Ein Wort noch zu den Chemnitzern. Es ist in der Tat so, dass es immer wieder heíßt "Wir wissen auch nicht , wo die herkommen" etc. OK, nur mal angenommen, das stimmt. Kein Problem. Und ich kann auch jeden "normalen" Fan verstehen, der sich nicht traut, gegen einen Haufen debiler Stiernacken vorzugehen. ABER: Warum wenden sie sich nicht über die bestehenden Kontakte (Fanbeauftragte, Polizei...) an den gastgeber und sagen bspw. "Hört mal, wir wollen nicht mit diesen Leuten in einen Topf geworfen werden, könnt Ihr uns helfen?"? Man könnte sich auch in dem kleinen Gästeblock abseits stellen. Oder bei gestrigen spiel hätte ich es auch zulässig gefunden, wenn man solche normalen Fans bspw in den leeren Block 11 geleitet hätte.

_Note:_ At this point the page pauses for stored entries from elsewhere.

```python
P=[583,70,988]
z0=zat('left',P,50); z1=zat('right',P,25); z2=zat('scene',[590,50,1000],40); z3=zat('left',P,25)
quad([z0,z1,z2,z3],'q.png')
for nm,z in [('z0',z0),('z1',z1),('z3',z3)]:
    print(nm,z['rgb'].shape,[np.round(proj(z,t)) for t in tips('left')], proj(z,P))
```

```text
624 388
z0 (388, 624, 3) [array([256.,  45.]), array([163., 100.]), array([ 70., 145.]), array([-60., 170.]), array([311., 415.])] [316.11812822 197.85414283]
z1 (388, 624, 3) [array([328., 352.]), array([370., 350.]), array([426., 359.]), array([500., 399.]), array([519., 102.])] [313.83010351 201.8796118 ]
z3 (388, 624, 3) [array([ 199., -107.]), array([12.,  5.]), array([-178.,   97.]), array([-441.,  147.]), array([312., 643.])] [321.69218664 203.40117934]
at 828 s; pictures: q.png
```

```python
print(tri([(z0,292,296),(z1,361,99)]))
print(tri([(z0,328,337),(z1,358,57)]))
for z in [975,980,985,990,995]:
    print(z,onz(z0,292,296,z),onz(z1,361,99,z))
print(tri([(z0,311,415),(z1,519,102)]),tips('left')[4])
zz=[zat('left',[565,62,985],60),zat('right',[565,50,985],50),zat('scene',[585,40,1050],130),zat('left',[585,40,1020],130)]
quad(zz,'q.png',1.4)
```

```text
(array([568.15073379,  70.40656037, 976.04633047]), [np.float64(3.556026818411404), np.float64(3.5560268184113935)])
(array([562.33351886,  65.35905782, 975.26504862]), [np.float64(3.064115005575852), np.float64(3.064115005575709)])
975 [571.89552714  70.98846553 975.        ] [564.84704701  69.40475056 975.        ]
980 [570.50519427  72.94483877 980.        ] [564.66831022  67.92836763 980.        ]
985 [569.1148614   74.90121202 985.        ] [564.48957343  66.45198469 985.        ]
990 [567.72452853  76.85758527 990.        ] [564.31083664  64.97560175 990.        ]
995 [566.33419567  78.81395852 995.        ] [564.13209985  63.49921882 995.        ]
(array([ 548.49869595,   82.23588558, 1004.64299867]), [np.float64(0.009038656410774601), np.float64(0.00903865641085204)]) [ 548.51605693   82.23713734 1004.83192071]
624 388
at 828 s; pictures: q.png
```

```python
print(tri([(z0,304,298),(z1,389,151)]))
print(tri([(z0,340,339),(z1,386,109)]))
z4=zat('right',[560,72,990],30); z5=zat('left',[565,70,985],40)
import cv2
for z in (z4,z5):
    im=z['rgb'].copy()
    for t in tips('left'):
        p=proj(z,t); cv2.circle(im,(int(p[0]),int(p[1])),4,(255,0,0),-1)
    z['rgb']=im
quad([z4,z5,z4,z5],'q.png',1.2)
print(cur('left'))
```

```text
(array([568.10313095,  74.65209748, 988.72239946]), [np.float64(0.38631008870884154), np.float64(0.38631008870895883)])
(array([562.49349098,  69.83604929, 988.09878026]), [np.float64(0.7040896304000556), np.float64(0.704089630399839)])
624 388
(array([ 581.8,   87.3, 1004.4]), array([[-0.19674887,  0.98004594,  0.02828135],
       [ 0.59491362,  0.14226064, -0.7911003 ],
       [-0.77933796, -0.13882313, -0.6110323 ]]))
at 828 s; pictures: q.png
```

Aber all das passiert nicht, es wird abgewiegelt, verharmlost und gleichgestellt. So wird das nix...
OK, soweit "kurz" von mir. Bin erstmal bis morgen nachmittag offline.
Gruß
Sven

2 Comments:

Anonymous Anonym said...

Ich habe das mal gelinkt: http://blog.pantoffelpunk.de/archives/307

Montag, 03 April, 2006

 
Anonymous Anonym said...

Ich auch, wieso gibts hier eigentlich keine Trackbackmöglichkeit?!